Kevin Johnson is used to forging his own path in the fields of health care and computer science.
If you ask him to locate his niche within these fields, Johnson, the David L. Cohen and Penn Integrates Knowledge (PIK) Professor with appointments in the School of Engineering and Applied Science and the Perelman School of Medicine, would say “informatics.” But that doesn’t tell the whole story of the board-certified pediatrician, who has dedicated his career to innovations in how patients’ information is created, documented and shared, all with the goal of improving the quality of health care they receive.
Informatics, the study of the structure and behavior of interactions between natural and computational systems, is an umbrella term. Within it, there’s bioinformatics, which applies informatics to biology, and biomedical informatics, which looks at those interactions in the context of health care systems. Finally, there is clinical informatics, which further focuses on the settings where health care is delivered, and where Johnson squarely places himself.

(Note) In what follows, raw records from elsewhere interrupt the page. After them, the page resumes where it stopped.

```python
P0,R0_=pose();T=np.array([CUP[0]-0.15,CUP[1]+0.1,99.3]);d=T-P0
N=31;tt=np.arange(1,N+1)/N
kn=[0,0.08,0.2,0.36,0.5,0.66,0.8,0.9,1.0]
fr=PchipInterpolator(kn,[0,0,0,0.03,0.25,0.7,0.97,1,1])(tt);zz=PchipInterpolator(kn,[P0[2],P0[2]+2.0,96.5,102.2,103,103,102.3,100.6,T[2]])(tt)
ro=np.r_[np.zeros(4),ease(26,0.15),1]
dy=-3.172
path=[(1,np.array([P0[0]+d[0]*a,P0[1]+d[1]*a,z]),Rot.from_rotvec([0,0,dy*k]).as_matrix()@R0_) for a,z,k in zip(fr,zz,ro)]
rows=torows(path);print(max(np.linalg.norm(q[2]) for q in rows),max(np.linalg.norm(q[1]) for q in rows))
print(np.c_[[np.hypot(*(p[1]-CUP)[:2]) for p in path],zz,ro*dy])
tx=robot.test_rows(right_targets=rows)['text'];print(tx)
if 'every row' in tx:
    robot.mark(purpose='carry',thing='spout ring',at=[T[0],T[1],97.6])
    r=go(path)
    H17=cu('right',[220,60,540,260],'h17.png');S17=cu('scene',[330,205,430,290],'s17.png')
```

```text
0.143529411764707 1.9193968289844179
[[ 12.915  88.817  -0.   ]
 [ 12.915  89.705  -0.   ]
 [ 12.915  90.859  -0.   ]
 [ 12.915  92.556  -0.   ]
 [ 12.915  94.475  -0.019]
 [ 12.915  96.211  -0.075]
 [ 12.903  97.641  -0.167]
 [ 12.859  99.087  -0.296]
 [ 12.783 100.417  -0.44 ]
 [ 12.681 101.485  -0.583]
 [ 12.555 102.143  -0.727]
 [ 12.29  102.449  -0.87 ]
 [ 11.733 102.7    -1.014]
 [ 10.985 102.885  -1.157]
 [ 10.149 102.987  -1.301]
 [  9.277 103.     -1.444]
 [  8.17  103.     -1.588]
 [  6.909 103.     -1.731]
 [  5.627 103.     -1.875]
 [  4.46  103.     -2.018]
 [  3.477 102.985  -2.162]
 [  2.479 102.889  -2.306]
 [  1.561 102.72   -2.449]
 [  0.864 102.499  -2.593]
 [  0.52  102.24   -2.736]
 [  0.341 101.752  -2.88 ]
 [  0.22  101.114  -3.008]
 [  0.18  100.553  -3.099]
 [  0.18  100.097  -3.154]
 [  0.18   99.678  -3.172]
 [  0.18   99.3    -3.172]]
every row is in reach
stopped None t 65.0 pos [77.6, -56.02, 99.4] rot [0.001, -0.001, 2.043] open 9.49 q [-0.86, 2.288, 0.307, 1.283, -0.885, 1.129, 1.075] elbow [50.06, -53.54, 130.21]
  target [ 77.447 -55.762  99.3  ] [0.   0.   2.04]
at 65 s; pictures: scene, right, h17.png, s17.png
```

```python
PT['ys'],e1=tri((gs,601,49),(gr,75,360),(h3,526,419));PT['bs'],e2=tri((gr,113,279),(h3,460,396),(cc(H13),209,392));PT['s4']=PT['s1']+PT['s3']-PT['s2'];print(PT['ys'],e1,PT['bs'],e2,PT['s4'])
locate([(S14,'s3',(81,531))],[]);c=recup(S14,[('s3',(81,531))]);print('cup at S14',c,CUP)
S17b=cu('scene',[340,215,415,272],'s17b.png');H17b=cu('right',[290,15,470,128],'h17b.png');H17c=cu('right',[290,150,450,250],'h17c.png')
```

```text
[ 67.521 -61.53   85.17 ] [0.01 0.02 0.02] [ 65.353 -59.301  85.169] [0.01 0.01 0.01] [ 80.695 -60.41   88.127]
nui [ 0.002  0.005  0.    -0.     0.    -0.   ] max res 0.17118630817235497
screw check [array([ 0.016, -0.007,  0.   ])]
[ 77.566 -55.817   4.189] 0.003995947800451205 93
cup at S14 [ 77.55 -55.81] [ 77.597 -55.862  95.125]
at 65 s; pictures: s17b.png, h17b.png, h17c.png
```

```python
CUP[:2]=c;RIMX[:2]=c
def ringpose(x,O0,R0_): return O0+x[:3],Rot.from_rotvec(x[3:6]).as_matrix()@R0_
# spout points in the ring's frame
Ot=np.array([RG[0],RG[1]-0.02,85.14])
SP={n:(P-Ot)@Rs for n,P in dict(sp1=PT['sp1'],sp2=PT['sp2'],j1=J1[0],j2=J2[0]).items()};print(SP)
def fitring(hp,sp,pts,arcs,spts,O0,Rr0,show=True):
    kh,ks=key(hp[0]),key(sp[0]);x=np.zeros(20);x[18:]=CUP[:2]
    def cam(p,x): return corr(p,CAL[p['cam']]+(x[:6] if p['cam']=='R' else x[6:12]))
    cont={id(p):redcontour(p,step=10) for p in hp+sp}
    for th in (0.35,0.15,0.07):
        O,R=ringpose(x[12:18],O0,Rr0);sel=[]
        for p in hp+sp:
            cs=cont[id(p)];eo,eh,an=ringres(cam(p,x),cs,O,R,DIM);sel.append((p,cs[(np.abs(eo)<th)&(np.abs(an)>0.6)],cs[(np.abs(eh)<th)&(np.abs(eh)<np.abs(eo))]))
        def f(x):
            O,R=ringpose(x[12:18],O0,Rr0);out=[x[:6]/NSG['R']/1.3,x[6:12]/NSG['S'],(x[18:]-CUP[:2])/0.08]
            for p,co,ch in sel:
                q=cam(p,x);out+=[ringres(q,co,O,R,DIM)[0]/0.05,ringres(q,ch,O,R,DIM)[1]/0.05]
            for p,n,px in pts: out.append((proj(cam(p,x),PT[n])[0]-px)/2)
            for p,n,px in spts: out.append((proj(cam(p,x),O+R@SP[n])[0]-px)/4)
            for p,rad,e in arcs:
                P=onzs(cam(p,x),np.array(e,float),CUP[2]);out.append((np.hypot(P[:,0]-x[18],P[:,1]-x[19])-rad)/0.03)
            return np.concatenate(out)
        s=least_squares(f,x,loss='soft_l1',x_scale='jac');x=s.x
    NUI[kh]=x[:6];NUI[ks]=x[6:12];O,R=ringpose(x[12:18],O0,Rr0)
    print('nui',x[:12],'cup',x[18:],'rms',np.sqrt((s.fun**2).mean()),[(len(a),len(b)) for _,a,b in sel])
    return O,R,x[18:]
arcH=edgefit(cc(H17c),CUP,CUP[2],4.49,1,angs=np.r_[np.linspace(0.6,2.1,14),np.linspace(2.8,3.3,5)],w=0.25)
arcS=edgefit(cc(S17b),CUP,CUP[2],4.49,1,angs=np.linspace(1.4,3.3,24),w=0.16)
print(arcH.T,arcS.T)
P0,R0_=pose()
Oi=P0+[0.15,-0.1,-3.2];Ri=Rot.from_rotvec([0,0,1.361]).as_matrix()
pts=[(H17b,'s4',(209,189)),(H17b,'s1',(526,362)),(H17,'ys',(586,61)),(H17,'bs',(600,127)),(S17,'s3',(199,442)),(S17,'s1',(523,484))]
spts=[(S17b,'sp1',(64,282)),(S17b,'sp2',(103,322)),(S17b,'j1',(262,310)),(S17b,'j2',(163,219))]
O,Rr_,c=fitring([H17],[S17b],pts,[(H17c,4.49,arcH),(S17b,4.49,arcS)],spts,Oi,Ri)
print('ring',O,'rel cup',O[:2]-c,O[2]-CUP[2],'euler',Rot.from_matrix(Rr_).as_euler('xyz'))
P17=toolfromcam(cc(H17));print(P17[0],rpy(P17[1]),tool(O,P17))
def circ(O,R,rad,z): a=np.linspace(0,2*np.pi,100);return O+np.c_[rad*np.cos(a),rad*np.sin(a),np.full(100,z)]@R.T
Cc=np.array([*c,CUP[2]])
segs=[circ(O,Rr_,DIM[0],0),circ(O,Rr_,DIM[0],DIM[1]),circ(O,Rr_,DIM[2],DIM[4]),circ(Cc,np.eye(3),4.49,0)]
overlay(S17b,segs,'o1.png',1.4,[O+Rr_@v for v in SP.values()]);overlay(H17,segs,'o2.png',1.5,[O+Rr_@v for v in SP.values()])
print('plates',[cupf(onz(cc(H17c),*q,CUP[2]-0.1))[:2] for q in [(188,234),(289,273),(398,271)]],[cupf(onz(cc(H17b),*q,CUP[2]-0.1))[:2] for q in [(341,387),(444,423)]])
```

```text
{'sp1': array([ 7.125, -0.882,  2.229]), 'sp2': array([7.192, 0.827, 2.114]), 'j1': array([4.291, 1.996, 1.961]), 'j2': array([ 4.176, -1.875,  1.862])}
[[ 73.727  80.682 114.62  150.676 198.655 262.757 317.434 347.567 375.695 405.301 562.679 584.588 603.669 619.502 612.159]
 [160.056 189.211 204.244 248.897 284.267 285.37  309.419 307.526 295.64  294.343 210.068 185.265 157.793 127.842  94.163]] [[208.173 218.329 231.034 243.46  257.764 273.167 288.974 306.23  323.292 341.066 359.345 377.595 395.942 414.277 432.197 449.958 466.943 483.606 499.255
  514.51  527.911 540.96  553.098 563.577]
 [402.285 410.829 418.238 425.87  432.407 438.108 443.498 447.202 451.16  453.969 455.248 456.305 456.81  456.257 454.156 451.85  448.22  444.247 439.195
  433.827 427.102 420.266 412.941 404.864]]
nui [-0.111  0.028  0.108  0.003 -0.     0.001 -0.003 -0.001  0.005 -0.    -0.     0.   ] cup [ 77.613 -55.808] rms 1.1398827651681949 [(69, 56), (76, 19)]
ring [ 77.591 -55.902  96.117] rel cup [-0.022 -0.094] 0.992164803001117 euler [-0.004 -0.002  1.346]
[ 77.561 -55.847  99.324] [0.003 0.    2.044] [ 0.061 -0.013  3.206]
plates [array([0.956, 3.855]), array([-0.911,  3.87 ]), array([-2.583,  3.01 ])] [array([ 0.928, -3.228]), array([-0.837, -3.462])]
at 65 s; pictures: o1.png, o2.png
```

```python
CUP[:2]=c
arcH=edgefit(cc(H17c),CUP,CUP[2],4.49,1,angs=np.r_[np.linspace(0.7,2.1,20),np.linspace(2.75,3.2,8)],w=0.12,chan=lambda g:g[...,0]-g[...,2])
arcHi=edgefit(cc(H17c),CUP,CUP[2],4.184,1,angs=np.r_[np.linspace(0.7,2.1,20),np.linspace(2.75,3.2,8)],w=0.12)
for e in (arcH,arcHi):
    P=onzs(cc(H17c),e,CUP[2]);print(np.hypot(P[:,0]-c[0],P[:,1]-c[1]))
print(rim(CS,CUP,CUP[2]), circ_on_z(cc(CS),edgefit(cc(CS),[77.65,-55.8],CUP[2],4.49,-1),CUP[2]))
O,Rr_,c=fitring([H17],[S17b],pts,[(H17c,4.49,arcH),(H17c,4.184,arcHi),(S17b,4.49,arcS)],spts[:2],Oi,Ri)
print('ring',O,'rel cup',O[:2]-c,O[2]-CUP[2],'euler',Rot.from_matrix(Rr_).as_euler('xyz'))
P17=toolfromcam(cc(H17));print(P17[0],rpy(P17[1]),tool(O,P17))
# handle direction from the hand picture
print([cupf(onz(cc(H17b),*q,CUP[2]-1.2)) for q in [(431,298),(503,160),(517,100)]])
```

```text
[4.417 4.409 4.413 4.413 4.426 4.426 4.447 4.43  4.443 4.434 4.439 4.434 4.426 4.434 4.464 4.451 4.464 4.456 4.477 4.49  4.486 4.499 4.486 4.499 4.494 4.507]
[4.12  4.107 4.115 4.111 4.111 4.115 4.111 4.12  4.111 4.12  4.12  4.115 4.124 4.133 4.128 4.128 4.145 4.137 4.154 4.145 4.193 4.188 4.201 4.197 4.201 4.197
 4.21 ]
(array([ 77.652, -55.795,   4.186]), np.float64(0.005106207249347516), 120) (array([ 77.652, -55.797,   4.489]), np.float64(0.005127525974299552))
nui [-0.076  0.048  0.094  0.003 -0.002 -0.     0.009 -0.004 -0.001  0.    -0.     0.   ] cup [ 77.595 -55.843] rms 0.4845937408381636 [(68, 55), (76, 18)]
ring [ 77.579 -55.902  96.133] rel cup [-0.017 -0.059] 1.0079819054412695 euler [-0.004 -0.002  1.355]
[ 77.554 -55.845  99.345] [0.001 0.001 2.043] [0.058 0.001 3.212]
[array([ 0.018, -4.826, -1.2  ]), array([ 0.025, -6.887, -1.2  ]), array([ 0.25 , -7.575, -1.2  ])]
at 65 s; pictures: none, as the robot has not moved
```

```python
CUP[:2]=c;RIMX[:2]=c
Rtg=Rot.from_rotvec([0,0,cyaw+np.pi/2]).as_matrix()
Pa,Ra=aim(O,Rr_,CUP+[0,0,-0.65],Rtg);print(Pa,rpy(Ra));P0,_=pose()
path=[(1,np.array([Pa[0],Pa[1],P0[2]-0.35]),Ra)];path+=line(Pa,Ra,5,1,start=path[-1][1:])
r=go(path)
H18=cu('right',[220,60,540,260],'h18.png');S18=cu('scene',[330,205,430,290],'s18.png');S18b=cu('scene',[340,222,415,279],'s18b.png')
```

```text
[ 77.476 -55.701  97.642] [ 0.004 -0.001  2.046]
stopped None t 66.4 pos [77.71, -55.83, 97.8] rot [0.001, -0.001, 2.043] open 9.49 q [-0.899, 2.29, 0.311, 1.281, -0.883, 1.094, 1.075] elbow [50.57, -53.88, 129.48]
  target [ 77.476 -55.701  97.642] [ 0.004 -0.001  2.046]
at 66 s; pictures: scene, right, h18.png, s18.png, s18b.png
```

“But you can just call it ‘informatics,’” says Johnson. “It will be easier.”
He mainly studies how computational systems can improve ambulatory care—sometimes known as outpatient care, or the kind of care hospitals give to patients without admitting them—in real time. If you’ve ever heard your doctor complain about the amount of time it takes them to input the information they get from you during your visit, or wondered why they need to capture this information during the visit in the first place, these are some of the questions Johnson is investigating.
“We’re taking care of patients but we’re getting frustrated by things that we thought these new computers should be able to fix,” says Johnson.” I think there’s a very compelling case for using engineering principles to reimagine electronic health records.”
He remembers attending meetings in the early ’90s with other medical professionals and trying to convince them that cellphones, still relatively rare and possessing only basic features, would eventually lead to impactful changes in health care.
Johnson proved to be far ahead of the curve. He saw the potential for powerful, data-gathering devices to wind up in the hands of consumers, and by extension patients, all over the world, several years before the term “smartphone” would be coined.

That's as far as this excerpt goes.